Evaluating Potential Subpopulations Using Stochastic SIDEScreen in a Cross-Over Trial
In this paper we enhance existing SIDES and SIDEScreen methods for biomarker discovery (Lipkovich et al., Stat. Med. 30:2601–2621, 2011; Lipkovich and Dmitrienko, J. Biopharm. Statist. 24:130–153, 2014; Lipkovich et al. Stat. Biopharm. Res. 9:368–378, 2017b) and apply it to a small Phase 2 clinical trial in patients with recurrent dysmenorrhea. We argue that incorporating stochastic elements in computing the variable importance, expected treatment effect and replicability index is particularly useful when dealing with relatively small data sets, so as to properly account for the uncertainty of the subgroup selection process. To demonstrate improved operating characteristics of the Stochastic SIDEScreen compared with the corresponding deterministic procedure, we conducted a small simulation study that mimics data from our Phase 2 trial.
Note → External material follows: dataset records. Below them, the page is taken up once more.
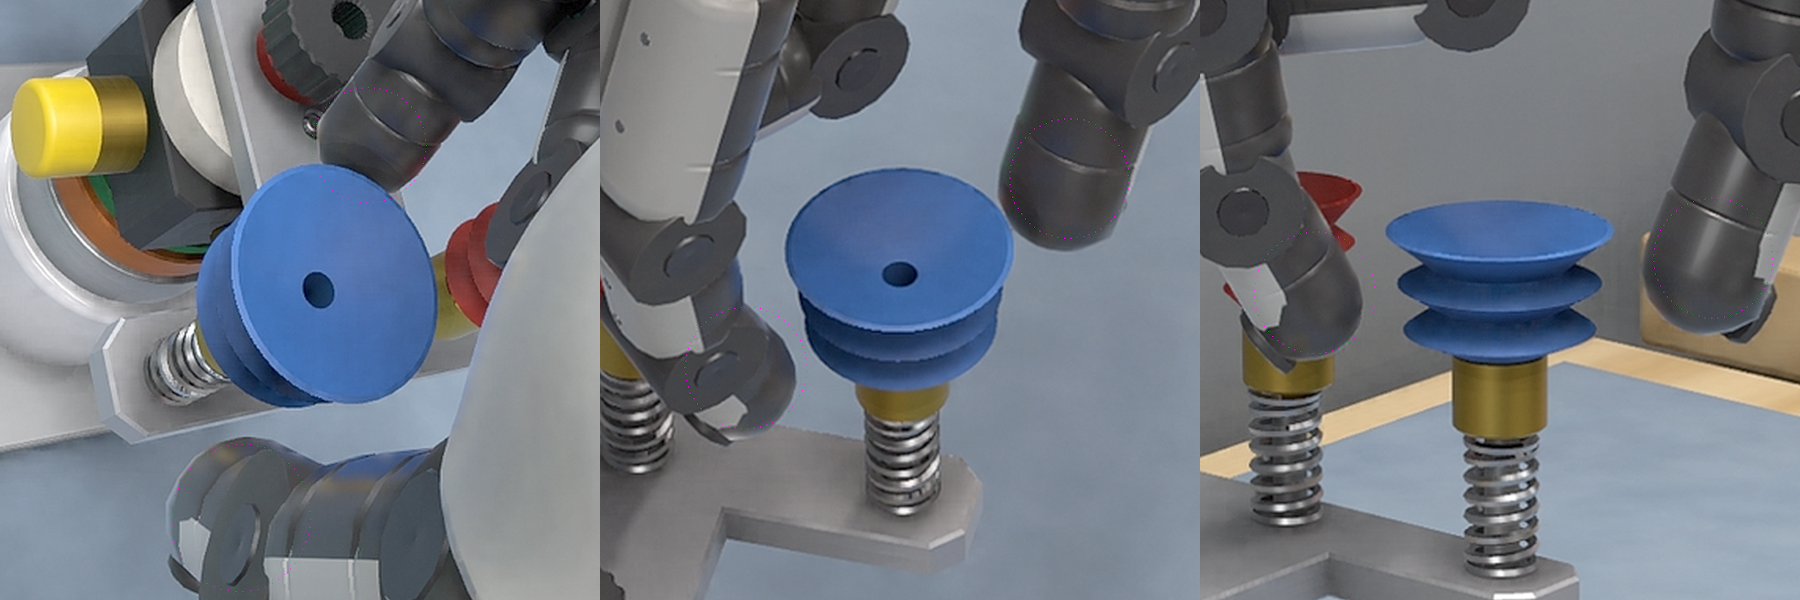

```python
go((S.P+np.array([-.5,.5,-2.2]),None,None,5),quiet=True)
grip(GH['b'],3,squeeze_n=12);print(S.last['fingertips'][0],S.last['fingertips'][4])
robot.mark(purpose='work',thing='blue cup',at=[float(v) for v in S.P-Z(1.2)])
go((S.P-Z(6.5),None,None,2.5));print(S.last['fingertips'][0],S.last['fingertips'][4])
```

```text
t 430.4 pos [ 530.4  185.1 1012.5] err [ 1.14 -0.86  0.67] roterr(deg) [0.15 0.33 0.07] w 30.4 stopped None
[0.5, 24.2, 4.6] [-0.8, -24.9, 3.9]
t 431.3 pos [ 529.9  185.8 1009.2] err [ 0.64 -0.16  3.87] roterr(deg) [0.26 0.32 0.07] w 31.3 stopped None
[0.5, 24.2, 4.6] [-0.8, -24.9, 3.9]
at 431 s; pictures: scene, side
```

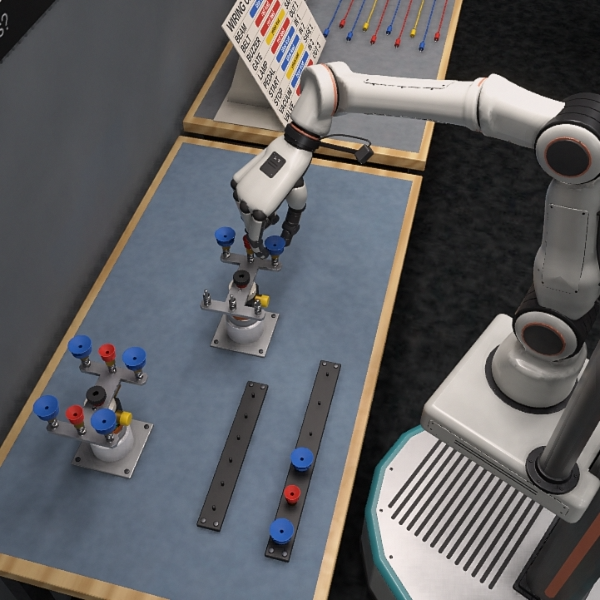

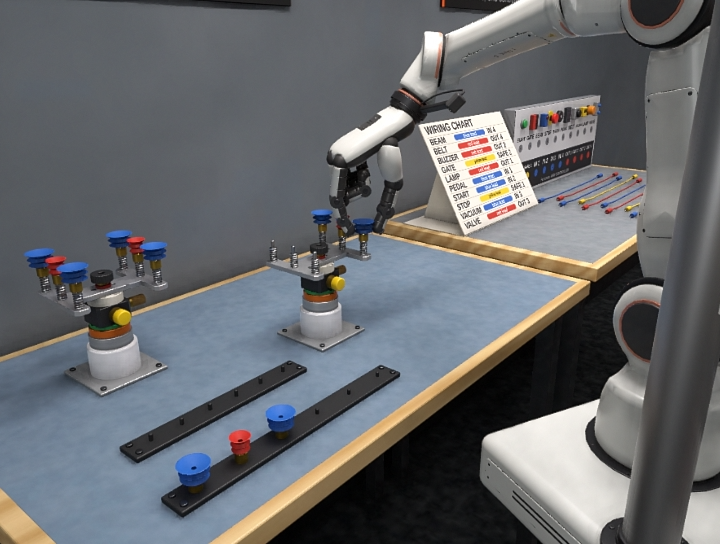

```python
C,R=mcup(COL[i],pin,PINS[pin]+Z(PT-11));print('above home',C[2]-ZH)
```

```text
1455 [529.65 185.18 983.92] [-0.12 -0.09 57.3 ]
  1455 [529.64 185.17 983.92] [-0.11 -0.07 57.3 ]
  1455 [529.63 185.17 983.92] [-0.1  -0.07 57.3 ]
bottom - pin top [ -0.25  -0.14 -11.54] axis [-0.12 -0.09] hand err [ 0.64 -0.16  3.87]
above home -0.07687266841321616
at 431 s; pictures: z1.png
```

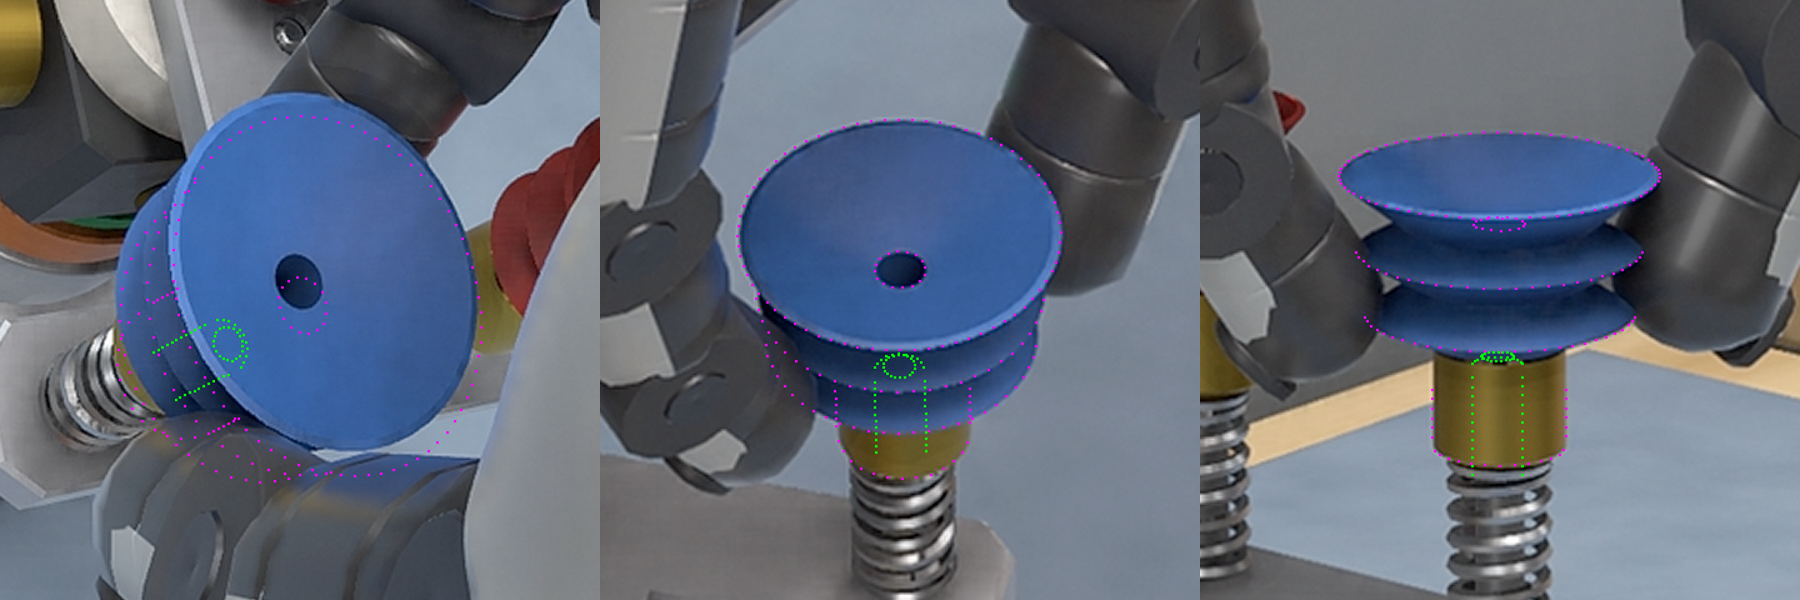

As analytical formulas for power calculations are not available for machine learning methods of biomarker/subgroup discovery, simulations utilizing existing early phase data should be conducted routinely for obtaining realistic estimates of power.
KeywordsSubgroup identification Exploratory analysis Biomarkers Recurrent dysmenorrhea Cross-over trials
This work is dedicated to the memory of James (Chip) Hackett.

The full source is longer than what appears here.